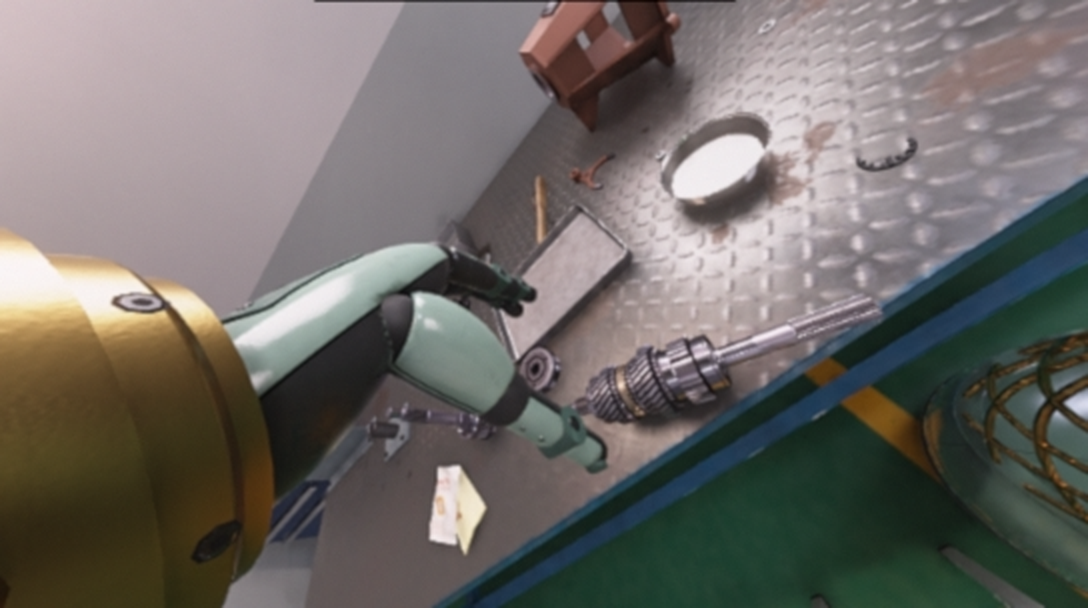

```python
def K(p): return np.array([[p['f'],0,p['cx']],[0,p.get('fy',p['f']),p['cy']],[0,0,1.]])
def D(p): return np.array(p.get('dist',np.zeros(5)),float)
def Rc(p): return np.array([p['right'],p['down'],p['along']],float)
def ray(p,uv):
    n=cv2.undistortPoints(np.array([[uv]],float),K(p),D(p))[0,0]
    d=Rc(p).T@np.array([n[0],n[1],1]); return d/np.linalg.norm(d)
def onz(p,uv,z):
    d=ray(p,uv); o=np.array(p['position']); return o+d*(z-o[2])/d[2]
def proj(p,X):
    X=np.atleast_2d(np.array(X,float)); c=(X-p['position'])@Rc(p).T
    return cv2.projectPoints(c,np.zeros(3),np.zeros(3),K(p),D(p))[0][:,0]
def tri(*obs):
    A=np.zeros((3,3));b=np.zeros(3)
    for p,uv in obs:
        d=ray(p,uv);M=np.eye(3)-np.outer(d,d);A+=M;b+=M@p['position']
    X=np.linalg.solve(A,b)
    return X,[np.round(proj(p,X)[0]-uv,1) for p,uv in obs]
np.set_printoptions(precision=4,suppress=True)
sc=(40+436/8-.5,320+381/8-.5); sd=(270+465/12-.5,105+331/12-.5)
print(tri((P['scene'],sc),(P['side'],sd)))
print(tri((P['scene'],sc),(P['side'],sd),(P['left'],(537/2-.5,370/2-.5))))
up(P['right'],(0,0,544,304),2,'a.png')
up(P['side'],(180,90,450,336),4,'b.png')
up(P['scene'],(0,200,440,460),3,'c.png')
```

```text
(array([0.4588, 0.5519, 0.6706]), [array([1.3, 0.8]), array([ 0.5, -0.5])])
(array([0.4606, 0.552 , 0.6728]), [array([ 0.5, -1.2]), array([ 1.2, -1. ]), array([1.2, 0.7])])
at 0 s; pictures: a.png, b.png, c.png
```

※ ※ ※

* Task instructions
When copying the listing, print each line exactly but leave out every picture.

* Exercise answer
```python
def K(p): return np.array([[p['f'],0,p['cx']],[0,p.get('fy',p['f']),p['cy']],[0,0,1.]])
def D(p): return np.array(p.get('dist',np.zeros(5)),float)
def Rc(p): return np.array([p['right'],p['down'],p['along']],float)
def ray(p,uv):
    n=cv2.undistortPoints(np.array([[uv]],float),K(p),D(p))[0,0]
    d=Rc(p).T@np.array([n[0],n[1],1]); return d/np.linalg.norm(d)
def onz(p,uv,z):
    d=ray(p,uv); o=np.array(p['position']); return o+d*(z-o[2])/d[2]
def proj(p,X):
    X=np.atleast_2d(np.array(X,float)); c=(X-p['position'])@Rc(p).T
    return cv2.projectPoints(c,np.zeros(3),np.zeros(3),K(p),D(p))[0][:,0]
def tri(*obs):
    A=np.zeros((3,3));b=np.zeros(3)
    for p,uv in obs:
        d=ray(p,uv);M=np.eye(3)-np.outer(d,d);A+=M;b+=M@p['position']
    X=np.linalg.solve(A,b)
    return X,[np.round(proj(p,X)[0]-uv,1) for p,uv in obs]
np.set_printoptions(precision=4,suppress=True)
sc=(40+436/8-.5,320+381/8-.5); sd=(270+465/12-.5,105+331/12-.5)
print(tri((P['scene'],sc),(P['side'],sd)))
print(tri((P['scene'],sc),(P['side'],sd),(P['left'],(537/2-.5,370/2-.5))))
up(P['right'],(0,0,544,304),2,'a.png')
up(P['side'],(180,90,450,336),4,'b.png')
up(P['scene'],(0,200,440,460),3,'c.png')
```

```text
(array([0.4588, 0.5519, 0.6706]), [array([1.3, 0.8]), array([ 0.5, -0.5])])
(array([0.4606, 0.552 , 0.6728]), [array([ 0.5, -1.2]), array([ 1.2, -1. ]), array([1.2, 0.7])])
at 0 s; pictures: a.png, b.png, c.png
```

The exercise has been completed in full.